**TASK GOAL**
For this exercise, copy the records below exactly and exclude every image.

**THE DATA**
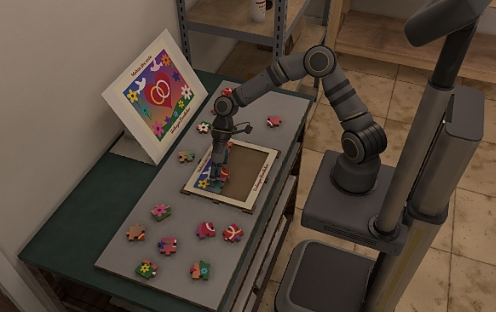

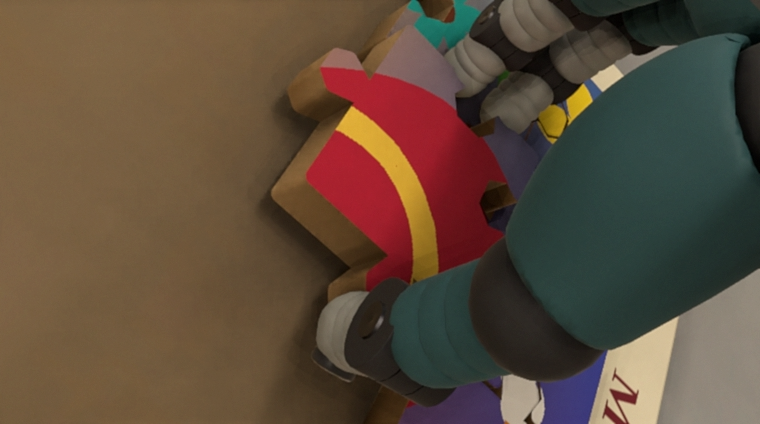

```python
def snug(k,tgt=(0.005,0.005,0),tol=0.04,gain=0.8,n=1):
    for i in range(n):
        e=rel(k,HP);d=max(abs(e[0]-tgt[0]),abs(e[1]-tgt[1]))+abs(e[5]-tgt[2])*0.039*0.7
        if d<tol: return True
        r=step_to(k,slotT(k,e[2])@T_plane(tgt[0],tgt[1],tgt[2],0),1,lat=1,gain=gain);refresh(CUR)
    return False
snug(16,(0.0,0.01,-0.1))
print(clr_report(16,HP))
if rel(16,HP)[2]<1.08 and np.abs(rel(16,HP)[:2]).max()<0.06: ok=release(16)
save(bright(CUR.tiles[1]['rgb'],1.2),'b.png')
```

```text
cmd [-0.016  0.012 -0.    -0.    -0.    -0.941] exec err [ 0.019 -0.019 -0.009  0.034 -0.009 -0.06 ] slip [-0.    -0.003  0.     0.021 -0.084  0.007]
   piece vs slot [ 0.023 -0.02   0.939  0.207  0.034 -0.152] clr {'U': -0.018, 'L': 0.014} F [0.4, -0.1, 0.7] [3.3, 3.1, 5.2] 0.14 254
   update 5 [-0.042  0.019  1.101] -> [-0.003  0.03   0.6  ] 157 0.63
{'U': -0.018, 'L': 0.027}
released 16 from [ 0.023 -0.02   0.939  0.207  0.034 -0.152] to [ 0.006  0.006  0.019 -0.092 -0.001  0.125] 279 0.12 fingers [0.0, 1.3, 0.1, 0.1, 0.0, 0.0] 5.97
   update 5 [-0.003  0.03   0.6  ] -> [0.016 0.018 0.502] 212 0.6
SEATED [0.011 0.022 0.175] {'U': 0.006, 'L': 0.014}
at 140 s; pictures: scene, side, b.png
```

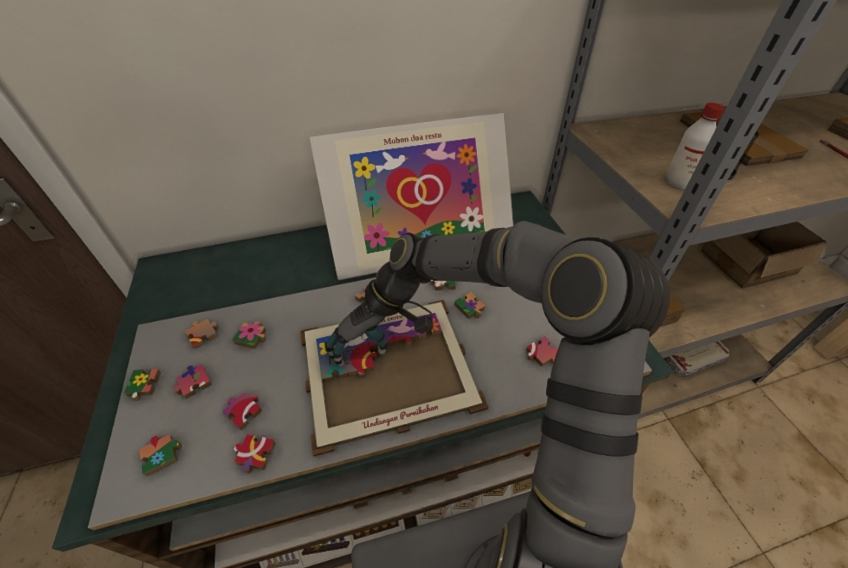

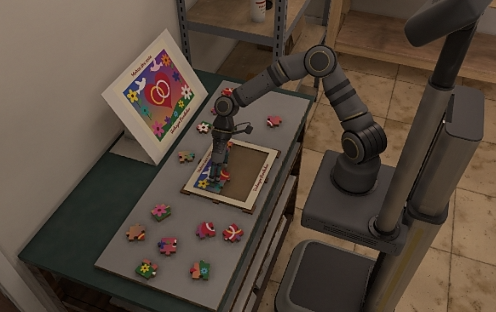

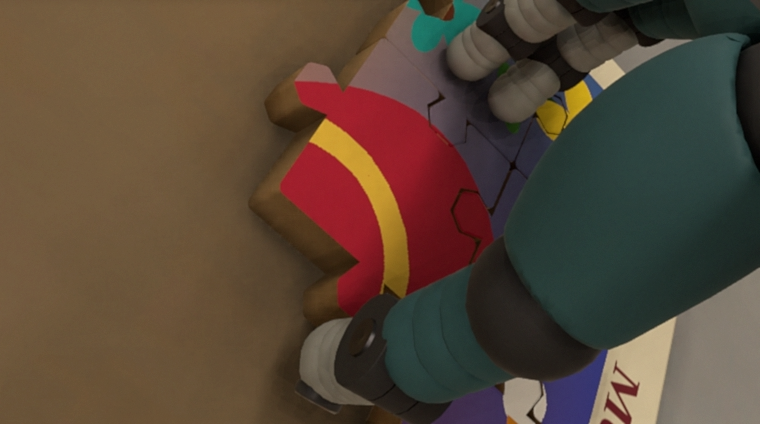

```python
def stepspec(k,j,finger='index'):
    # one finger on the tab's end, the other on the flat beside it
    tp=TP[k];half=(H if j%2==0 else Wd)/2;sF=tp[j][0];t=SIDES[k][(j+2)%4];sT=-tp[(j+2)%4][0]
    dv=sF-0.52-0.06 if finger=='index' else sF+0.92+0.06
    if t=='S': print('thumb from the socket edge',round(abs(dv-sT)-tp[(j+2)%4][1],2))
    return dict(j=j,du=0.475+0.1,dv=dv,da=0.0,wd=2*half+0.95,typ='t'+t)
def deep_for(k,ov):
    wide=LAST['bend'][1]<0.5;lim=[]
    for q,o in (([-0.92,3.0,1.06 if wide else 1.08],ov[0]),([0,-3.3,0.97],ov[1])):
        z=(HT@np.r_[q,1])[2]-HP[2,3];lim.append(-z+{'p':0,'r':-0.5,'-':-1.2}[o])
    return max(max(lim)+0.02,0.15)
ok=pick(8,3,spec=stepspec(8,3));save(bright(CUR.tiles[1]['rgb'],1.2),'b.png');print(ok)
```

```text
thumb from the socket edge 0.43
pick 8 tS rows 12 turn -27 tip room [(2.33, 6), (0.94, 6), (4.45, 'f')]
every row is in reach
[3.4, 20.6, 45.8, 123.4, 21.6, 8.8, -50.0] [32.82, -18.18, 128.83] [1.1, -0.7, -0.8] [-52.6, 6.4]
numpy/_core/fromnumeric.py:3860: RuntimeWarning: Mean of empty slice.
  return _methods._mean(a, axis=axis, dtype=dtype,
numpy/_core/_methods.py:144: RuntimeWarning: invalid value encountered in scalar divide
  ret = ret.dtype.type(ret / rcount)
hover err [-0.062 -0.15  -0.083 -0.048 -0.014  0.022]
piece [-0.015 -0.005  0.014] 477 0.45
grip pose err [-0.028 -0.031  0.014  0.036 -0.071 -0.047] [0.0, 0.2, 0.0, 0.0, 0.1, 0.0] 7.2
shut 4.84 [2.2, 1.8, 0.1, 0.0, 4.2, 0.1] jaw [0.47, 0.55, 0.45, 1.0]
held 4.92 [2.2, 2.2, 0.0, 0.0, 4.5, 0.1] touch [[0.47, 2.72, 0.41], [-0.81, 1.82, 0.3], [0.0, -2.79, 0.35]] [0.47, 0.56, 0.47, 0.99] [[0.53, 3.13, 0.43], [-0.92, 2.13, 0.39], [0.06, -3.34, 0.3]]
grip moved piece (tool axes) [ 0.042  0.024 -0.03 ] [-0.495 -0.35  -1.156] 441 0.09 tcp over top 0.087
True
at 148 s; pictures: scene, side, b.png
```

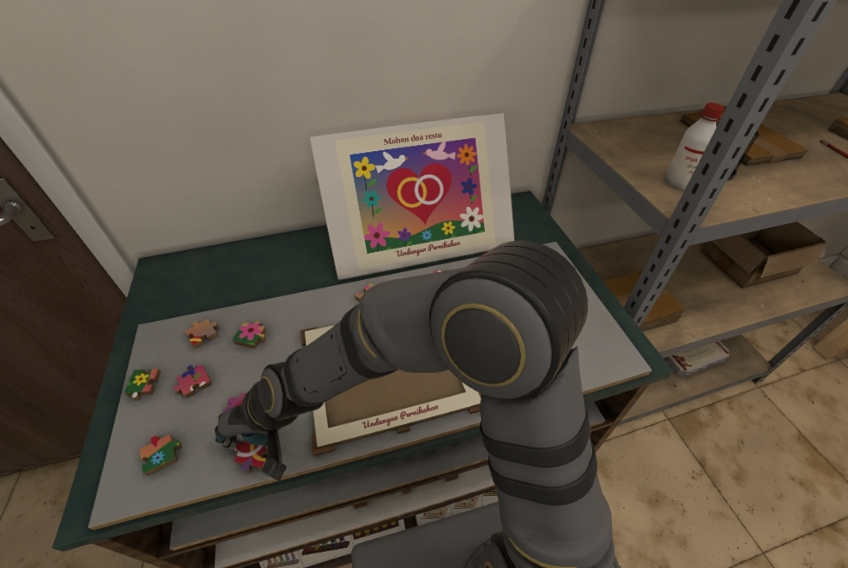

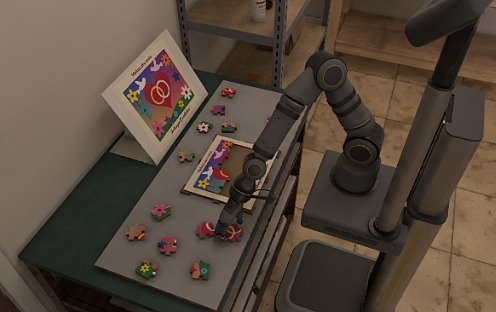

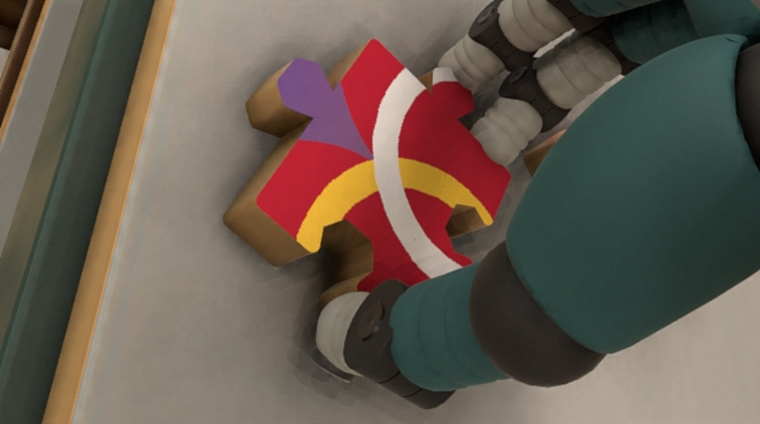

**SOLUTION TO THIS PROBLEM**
```python
def snug(k,tgt=(0.005,0.005,0),tol=0.04,gain=0.8,n=1):
    for i in range(n):
        e=rel(k,HP);d=max(abs(e[0]-tgt[0]),abs(e[1]-tgt[1]))+abs(e[5]-tgt[2])*0.039*0.7
        if d<tol: return True
        r=step_to(k,slotT(k,e[2])@T_plane(tgt[0],tgt[1],tgt[2],0),1,lat=1,gain=gain);refresh(CUR)
    return False
snug(16,(0.0,0.01,-0.1))
print(clr_report(16,HP))
if rel(16,HP)[2]<1.08 and np.abs(rel(16,HP)[:2]).max()<0.06: ok=release(16)
save(bright(CUR.tiles[1]['rgb'],1.2),'b.png')
```

```text
cmd [-0.016  0.012 -0.    -0.    -0.    -0.941] exec err [ 0.019 -0.019 -0.009  0.034 -0.009 -0.06 ] slip [-0.    -0.003  0.     0.021 -0.084  0.007]
   piece vs slot [ 0.023 -0.02   0.939  0.207  0.034 -0.152] clr {'U': -0.018, 'L': 0.014} F [0.4, -0.1, 0.7] [3.3, 3.1, 5.2] 0.14 254
   update 5 [-0.042  0.019  1.101] -> [-0.003  0.03   0.6  ] 157 0.63
{'U': -0.018, 'L': 0.027}
released 16 from [ 0.023 -0.02   0.939  0.207  0.034 -0.152] to [ 0.006  0.006  0.019 -0.092 -0.001  0.125] 279 0.12 fingers [0.0, 1.3, 0.1, 0.1, 0.0, 0.0] 5.97
   update 5 [-0.003  0.03   0.6  ] -> [0.016 0.018 0.502] 212 0.6
SEATED [0.011 0.022 0.175] {'U': 0.006, 'L': 0.014}
at 140 s; pictures: scene, side, b.png
```




```python
def stepspec(k,j,finger='index'):
    # one finger on the tab's end, the other on the flat beside it
    tp=TP[k];half=(H if j%2==0 else Wd)/2;sF=tp[j][0];t=SIDES[k][(j+2)%4];sT=-tp[(j+2)%4][0]
    dv=sF-0.52-0.06 if finger=='index' else sF+0.92+0.06
    if t=='S': print('thumb from the socket edge',round(abs(dv-sT)-tp[(j+2)%4][1],2))
    return dict(j=j,du=0.475+0.1,dv=dv,da=0.0,wd=2*half+0.95,typ='t'+t)
def deep_for(k,ov):
    wide=LAST['bend'][1]<0.5;lim=[]
    for q,o in (([-0.92,3.0,1.06 if wide else 1.08],ov[0]),([0,-3.3,0.97],ov[1])):
        z=(HT@np.r_[q,1])[2]-HP[2,3];lim.append(-z+{'p':0,'r':-0.5,'-':-1.2}[o])
    return max(max(lim)+0.02,0.15)
ok=pick(8,3,spec=stepspec(8,3));save(bright(CUR.tiles[1]['rgb'],1.2),'b.png');print(ok)
```

```text
thumb from the socket edge 0.43
pick 8 tS rows 12 turn -27 tip room [(2.33, 6), (0.94, 6), (4.45, 'f')]
every row is in reach
[3.4, 20.6, 45.8, 123.4, 21.6, 8.8, -50.0] [32.82, -18.18, 128.83] [1.1, -0.7, -0.8] [-52.6, 6.4]
numpy/_core/fromnumeric.py:3860: RuntimeWarning: Mean of empty slice.
  return _methods._mean(a, axis=axis, dtype=dtype,
numpy/_core/_methods.py:144: RuntimeWarning: invalid value encountered in scalar divide
  ret = ret.dtype.type(ret / rcount)
hover err [-0.062 -0.15  -0.083 -0.048 -0.014  0.022]
piece [-0.015 -0.005  0.014] 477 0.45
grip pose err [-0.028 -0.031  0.014  0.036 -0.071 -0.047] [0.0, 0.2, 0.0, 0.0, 0.1, 0.0] 7.2
shut 4.84 [2.2, 1.8, 0.1, 0.0, 4.2, 0.1] jaw [0.47, 0.55, 0.45, 1.0]
held 4.92 [2.2, 2.2, 0.0, 0.0, 4.5, 0.1] touch [[0.47, 2.72, 0.41], [-0.81, 1.82, 0.3], [0.0, -2.79, 0.35]] [0.47, 0.56, 0.47, 0.99] [[0.53, 3.13, 0.43], [-0.92, 2.13, 0.39], [0.06, -3.34, 0.3]]
grip moved piece (tool axes) [ 0.042  0.024 -0.03 ] [-0.495 -0.35  -1.156] 441 0.09 tcp over top 0.087
True
at 148 s; pictures: scene, side, b.png
```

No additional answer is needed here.